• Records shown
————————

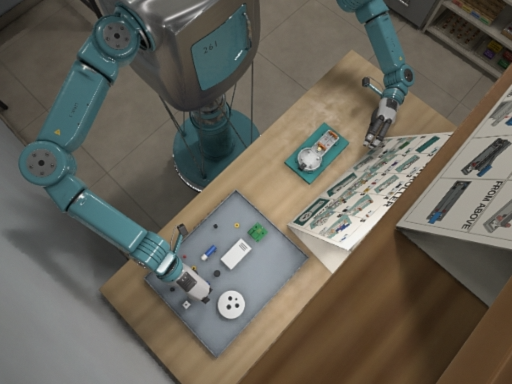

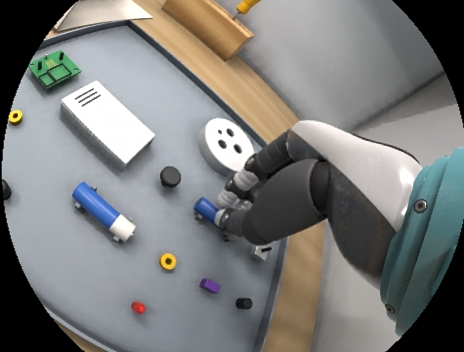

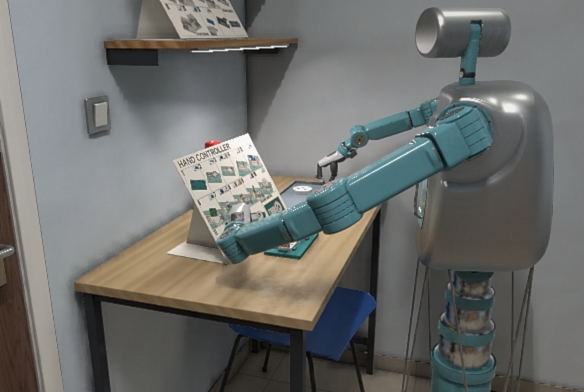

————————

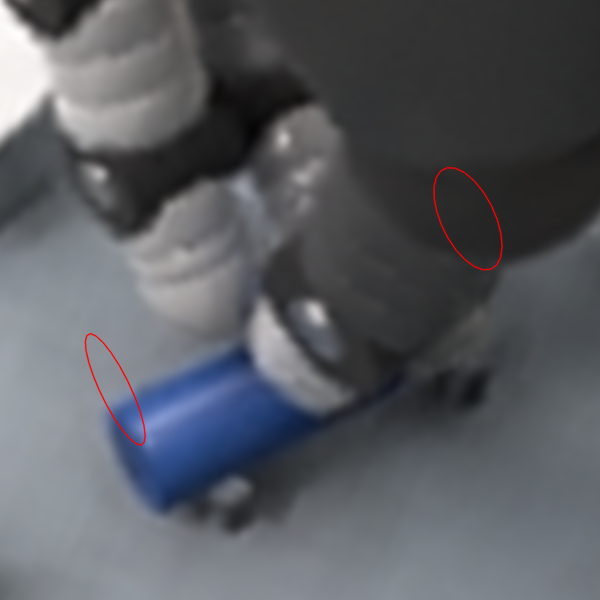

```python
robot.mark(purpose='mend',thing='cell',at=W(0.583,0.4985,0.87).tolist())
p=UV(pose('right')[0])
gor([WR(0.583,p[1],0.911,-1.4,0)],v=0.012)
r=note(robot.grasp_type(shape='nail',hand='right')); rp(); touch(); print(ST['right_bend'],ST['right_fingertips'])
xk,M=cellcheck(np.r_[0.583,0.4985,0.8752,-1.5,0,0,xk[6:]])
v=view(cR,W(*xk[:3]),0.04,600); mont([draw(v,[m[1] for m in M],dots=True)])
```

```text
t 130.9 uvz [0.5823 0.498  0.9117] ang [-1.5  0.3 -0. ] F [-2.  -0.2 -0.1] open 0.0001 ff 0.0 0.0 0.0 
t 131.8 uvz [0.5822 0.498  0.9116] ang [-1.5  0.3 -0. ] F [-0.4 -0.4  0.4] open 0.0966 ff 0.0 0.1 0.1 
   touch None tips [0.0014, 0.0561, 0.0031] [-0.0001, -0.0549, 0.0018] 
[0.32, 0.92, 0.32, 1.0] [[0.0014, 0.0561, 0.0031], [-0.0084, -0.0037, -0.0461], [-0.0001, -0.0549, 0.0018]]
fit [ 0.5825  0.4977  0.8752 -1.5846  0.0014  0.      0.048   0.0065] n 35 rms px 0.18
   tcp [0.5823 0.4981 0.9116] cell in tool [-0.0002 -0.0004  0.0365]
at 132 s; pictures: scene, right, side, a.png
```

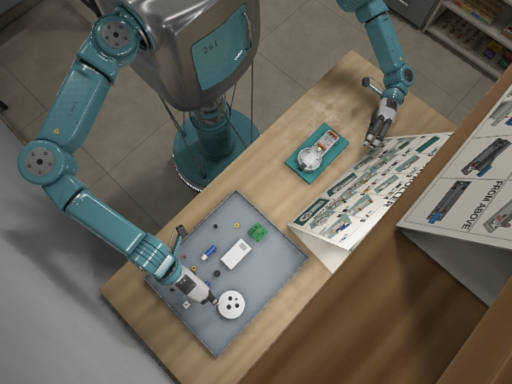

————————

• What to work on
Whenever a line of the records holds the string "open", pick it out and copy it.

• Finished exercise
t 130.9 uvz [0.5823 0.498  0.9117] ang [-1.5  0.3 -0. ] F [-2.  -0.2 -0.1] open 0.0001 ff 0.0 0.0 0.0 
t 131.8 uvz [0.5822 0.498  0.9116] ang [-1.5  0.3 -0. ] F [-0.4 -0.4  0.4] open 0.0966 ff 0.0 0.1 0.1 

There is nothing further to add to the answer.